Let’s start with the hospital people, it’s easier. Griselda? Dead, because they had to cut her foot off but she went septic anyway, which doesn’t really surprise anyone. Turns out that Doctor Whatshername is already fully aware of the rules of the game, those being: 1) Everybody turns, 2) headshots, 3) Bites are gonna ruin your day. We see one soldier being triaged into the cow-hammer line and Eliza actually puts a… bullet? Slug? Cow-killing pneumatic thing into Griselda’s brain after she dies, which makes a smaller hole than you might think it would. Eliza also finds out that everybody’s bugging out in the near future, and makes a deal to bring Chris and Travis with her. Chris and Travis aren’t there at the time, though, and we all know how these deals go.
(My wife insists that this conversation did not happen during this episode. She was there with me while I was watching. Entirely possible that I made the whole damn thing up. I dunno.)

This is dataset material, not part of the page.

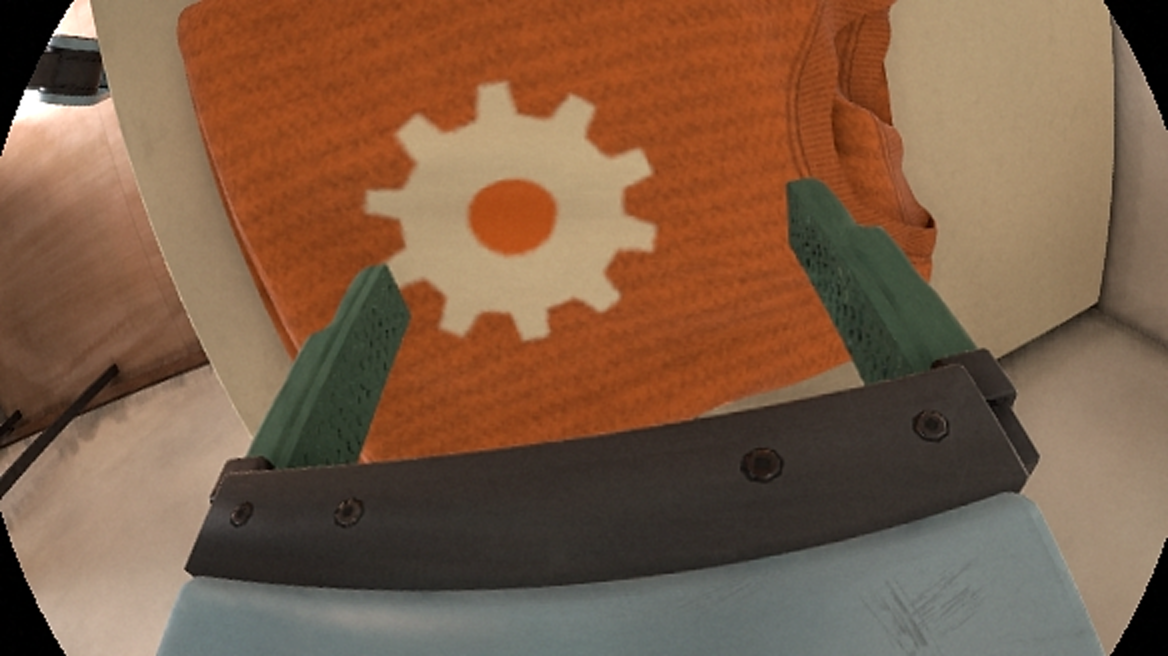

Meanwhile, there’s this guy:
I don’t remember his name, so I’ll call him… hmm… Faustus seems appropriate. He’s in Troublemaker Jail with Nick and the really sad guy from last episode who we all assumed was dead but it turns out he isn’t. When we first see him, he’s ruining Sad Guy’s day by assuring him that his wife will be just fine after he dies, because she’s hot and she’ll surely glom onto some dude who will protect her so that he can use her body. For, one presumes, sex. So he’s saying she’ll be Lori, basically. Sad Guy bursts into tears and the guards haul him off somewhere. Then he bribes them not to take Nick away (why are they taking people away? Where are they going? How does Troublemaker Jail work?) for some reason and explains to Nick that he’ll need him for his particular skills as a heroin addict. Which include lying, stealing, and basically doing whatever one can for heroin. Also probably being hard to fight. Faustus is kinda cool but I can’t figure out what the hell he’s doing there and he’s black so they’ll probably kill him next week anyway. Also unclear: whether Troublemaker Jail is connected to the hospital or not.

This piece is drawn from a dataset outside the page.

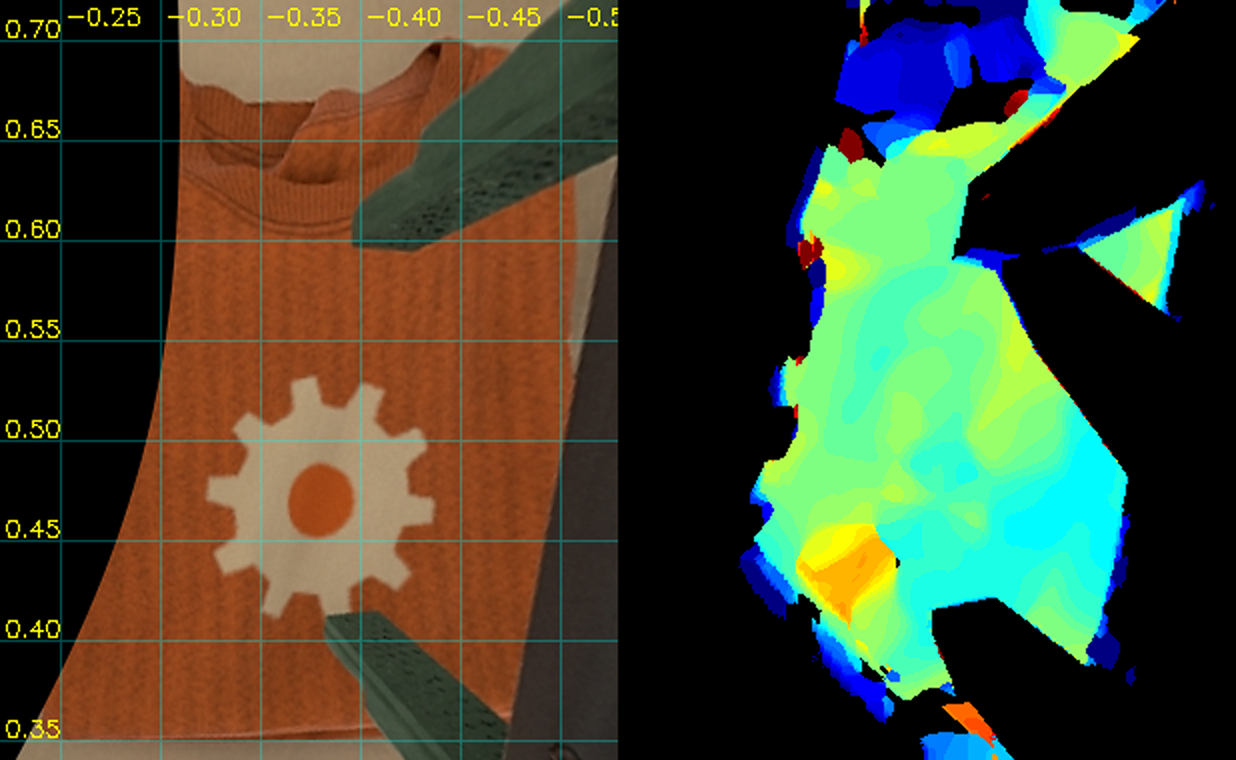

Alicia and Chris break into a house, trash it, and spend the episode playing dress-up. Yeah, that really happens. They’re all disaffected and teenagery. There’s a couple of moments of weird sexual tension, like, eew, your parents boink and you don’t get to, but it goes away. They are rather definitively Not in the House, but no one notices. Seriously, no one ever pays attention to Alicia.
Travis tries to get taken to the hospital, gets crammed into a Humvee with about a half-dozen soldiers, doesn’t shoot this zombie in the head because he doesn’t wanna, and then the soldiers rush off into a building to get into a fight and it’s really heavily implied that they frag Captain Butthead from last episode. Anyway, the survivors pile back into the Humvee, tell Travis they ain’t taking him nowhere, and drop him off. He shows up in the next few scenes I’m going to tell you about but hell if I can remember what he did. Probably something wimpy.
Everybody else gets the cool part. Remember Ofelia’s boyfriend from last episode? She starts by throwing a bunch of bottles at the soldiers and screaming about her mother, which leads him to tell them that he’ll take her home. Next thing we know her boyfriend is duct-taped to a chair in a neighbor’s house (I ask again: how many neighbors do these people have?) and Daniel’s taking his shirt off. This isn’t gonna go well.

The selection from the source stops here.